Oh, this is an interesting one! Also, don't hate on me too much if you think my answers are stupid or silly, OK? Anyway, I'd say the three movies I most enjoy watching are Aliens, Groundhog Day and Working Girl. If I were allowed to add a fourth and fifth, they would be the original Alien and The Evil Dead.

8. What is your go-to music when you feel sad?
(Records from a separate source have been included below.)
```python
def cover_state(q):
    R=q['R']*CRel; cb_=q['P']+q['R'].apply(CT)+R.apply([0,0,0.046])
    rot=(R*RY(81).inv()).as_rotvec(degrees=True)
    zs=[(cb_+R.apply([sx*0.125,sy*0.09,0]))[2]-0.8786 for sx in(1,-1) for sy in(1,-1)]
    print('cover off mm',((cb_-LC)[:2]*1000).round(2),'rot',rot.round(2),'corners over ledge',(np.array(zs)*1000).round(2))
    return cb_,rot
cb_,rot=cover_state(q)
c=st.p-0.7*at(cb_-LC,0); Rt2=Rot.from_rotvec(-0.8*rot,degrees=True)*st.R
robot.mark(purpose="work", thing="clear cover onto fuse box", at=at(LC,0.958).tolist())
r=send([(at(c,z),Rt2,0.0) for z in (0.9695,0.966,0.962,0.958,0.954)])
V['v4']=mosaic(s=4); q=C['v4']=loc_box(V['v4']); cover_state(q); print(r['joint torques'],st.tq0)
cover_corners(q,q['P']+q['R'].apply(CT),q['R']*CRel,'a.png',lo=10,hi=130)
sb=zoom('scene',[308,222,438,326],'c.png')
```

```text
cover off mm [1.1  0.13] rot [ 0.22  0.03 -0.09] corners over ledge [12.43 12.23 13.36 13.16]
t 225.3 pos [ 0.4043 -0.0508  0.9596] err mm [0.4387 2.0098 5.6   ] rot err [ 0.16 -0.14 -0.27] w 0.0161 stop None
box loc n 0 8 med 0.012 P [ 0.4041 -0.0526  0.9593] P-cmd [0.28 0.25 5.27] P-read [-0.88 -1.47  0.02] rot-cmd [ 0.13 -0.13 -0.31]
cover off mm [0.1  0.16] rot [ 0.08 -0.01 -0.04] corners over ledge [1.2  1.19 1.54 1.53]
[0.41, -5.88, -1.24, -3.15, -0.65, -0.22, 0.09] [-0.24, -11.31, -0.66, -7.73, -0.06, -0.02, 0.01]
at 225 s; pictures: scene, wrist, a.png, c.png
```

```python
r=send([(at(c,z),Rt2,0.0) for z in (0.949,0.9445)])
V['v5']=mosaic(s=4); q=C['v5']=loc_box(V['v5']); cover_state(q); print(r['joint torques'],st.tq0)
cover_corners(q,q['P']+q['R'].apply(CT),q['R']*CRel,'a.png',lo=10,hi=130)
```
Actually, I don't tend to listen to music when I'm sad. If I did, though, I'd probably turn to Sinead O'Connor. I used to be obsessed with her, and a number of her older albums provoke strong emotional responses from me. I love that so many of her songs are about love and loss and being treated like shit and then picking yourself up, dusting yourself off and moving on with your life.

9. Does your work or study match your blogging topics?

Not at all. As a writer, I've rarely gotten to write about video games. Actually, I had a few gigs early on that allowed me to write about them, but they've since ended. Oh, well.

Instead, most of what I write professionally is aimed at people in business world--executives and the like. Specifically, I've written a lot of articles for sites and magazines maintained and published by non-profit (or not-for-profit) associations.

That probably sounds boring, but I really enjoy it. I get to interview a lot of people who are passionate about what they do and in the meantime I get to educate myself about all sorts of topics I'd never know about otherwise.